An Insiders View of the Tertiary Education Sector in New Zealand

Continuing in our popular series of Migrants Tales, first hand accounts of the migrant experience of New Zealand taken from places around the net.

For more Migrants Tales please click on the link in the header above.

This account was first published on the forum at Expatexposed.com, a not for profit emigration forum, with a community of people who are free to discus their experiences of New Zealand without fear of censorship or moderation

This is one migrant’s experience; his opinion about the quality of New Zealand’s tertiary education sector, as told from the view point of an educator. It was written in response to this question

New Zealand is pushing itself as a quality destination for international students again because the Canterbury rebuild offered a lot of career opportunities.
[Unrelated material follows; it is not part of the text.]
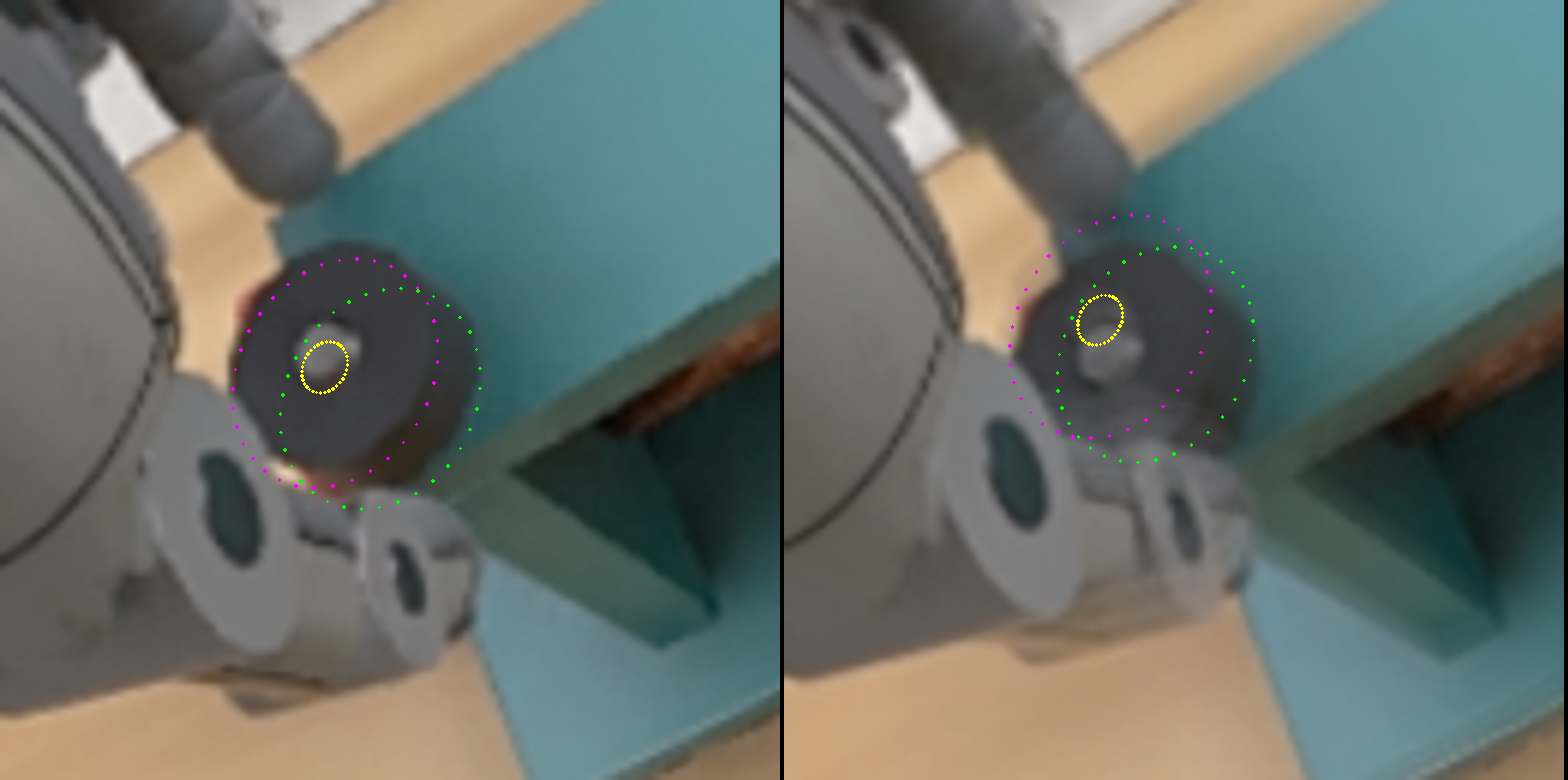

Just wondering, for those of you who’ve had experience with the New Zealand tertiary education system, what were your impressions of it? If you were given another choice, would you still choose to study in New Zealand?

Response

Well, it depends a lot on what you study. If you’re interested in study in the arts, humanities, or law, forget it. The arts and humanities are under constant threat, MUCH more so than elsewhere in the world.
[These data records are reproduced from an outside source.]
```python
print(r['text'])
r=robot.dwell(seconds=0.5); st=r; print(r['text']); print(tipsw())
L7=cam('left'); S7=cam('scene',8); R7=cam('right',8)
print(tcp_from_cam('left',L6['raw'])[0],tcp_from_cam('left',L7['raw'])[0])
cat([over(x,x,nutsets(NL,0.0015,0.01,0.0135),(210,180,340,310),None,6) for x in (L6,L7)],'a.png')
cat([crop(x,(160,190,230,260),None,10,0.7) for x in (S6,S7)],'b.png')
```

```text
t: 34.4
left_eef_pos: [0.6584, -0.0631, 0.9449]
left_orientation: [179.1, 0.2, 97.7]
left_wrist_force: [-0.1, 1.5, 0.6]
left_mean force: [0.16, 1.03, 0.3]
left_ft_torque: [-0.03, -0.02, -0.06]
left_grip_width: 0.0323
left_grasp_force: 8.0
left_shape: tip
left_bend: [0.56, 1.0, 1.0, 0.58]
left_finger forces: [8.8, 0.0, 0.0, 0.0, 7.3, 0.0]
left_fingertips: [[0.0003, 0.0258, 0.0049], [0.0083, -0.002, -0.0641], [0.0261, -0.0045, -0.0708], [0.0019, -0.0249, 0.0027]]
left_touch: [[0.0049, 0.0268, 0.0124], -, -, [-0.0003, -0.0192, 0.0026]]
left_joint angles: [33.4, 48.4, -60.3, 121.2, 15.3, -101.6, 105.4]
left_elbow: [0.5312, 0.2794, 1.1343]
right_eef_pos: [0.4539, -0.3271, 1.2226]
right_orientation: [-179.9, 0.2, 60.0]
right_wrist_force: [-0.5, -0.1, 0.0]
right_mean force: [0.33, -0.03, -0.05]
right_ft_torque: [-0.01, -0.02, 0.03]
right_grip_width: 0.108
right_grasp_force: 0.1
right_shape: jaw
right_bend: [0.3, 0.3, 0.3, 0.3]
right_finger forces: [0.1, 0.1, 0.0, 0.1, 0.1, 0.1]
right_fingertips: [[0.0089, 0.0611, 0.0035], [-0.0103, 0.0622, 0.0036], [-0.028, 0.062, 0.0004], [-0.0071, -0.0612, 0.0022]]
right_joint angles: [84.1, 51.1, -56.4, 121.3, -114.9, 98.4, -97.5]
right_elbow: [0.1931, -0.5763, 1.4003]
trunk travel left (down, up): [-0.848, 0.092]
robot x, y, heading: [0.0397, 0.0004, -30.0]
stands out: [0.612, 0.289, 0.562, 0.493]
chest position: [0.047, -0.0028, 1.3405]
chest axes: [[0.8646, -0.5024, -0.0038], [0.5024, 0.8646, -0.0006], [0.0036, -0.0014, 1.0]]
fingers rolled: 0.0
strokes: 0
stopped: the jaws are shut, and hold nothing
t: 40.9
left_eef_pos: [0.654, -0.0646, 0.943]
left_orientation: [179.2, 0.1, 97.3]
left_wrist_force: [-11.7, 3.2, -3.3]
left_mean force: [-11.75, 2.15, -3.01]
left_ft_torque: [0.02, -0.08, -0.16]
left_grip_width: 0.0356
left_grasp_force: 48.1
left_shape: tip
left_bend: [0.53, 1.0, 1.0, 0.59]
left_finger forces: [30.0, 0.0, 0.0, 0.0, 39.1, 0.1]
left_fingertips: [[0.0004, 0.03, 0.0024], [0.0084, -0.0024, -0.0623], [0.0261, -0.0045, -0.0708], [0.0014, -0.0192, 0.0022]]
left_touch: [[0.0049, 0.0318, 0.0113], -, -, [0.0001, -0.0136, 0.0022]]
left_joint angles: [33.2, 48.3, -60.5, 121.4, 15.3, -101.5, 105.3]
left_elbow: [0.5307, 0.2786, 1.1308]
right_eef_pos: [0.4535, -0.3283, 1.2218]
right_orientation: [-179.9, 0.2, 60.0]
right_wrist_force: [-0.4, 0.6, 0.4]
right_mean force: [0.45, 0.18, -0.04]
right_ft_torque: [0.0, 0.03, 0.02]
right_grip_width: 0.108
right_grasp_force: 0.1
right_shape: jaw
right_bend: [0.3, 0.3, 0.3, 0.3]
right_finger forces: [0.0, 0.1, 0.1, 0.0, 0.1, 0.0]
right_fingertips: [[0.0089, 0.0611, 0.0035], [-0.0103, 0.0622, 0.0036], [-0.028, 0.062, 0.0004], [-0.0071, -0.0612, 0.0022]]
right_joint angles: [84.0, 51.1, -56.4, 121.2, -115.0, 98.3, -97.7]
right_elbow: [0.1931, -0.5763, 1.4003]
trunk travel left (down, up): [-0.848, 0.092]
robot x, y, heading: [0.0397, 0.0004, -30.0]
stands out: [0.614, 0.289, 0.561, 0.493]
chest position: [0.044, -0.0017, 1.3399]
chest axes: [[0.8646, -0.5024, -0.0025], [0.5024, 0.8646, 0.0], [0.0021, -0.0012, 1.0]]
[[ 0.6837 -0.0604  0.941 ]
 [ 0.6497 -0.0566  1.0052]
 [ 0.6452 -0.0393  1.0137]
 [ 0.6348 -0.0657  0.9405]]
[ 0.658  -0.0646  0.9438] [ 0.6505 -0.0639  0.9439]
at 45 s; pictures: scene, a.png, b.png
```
I did my degrees in the US and EU, and I’ve taught in higher education in the US and NZ, and let me tell you: In terms of rigor the US and Europe blow New Zealand (AND Australia) completely out of the water.

The degrees here are three years in duration, followed by an “honours” year. The “honours” year is comparable to what I did in the third year of my B.A. at a less-than-renowned regional American university.
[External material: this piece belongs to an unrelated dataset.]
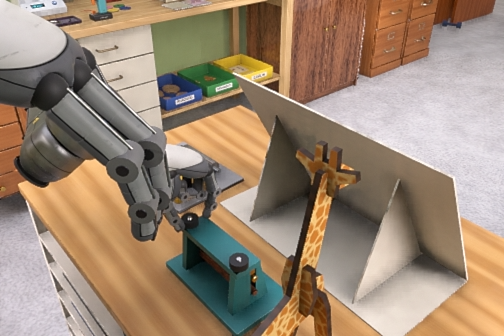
Essentially, there are several factors that bring NZ education down:

1. Staff are constantly under threat of losing their jobs in NZ if students complain. This is not possible in the US or EU because professors have actual lifetime appointments and cannot be fired for exercising academic freedom. Part of that academic freedom is the freedom to EVALUATE students, which means giving them grades they might not like, and standing by them. Department heads/administrators are VERY unlikely to go over an instructor’s head and change a grade for a student, which is the norm in NZ. An A+ in NZ is 100-85%. A+ in the US or EU, however, does not exist. It would be considered better than perfect, and no one is perfect. You also have to remember that teaching staff are encouraged to pass along international students without much fuss, even when they’ve been caught plagiarizing repeatedly. Grade inflation is rampant, and employers overseas are catching on to it. The NZ bachelors degree just doesn’t really mean anything to anyone.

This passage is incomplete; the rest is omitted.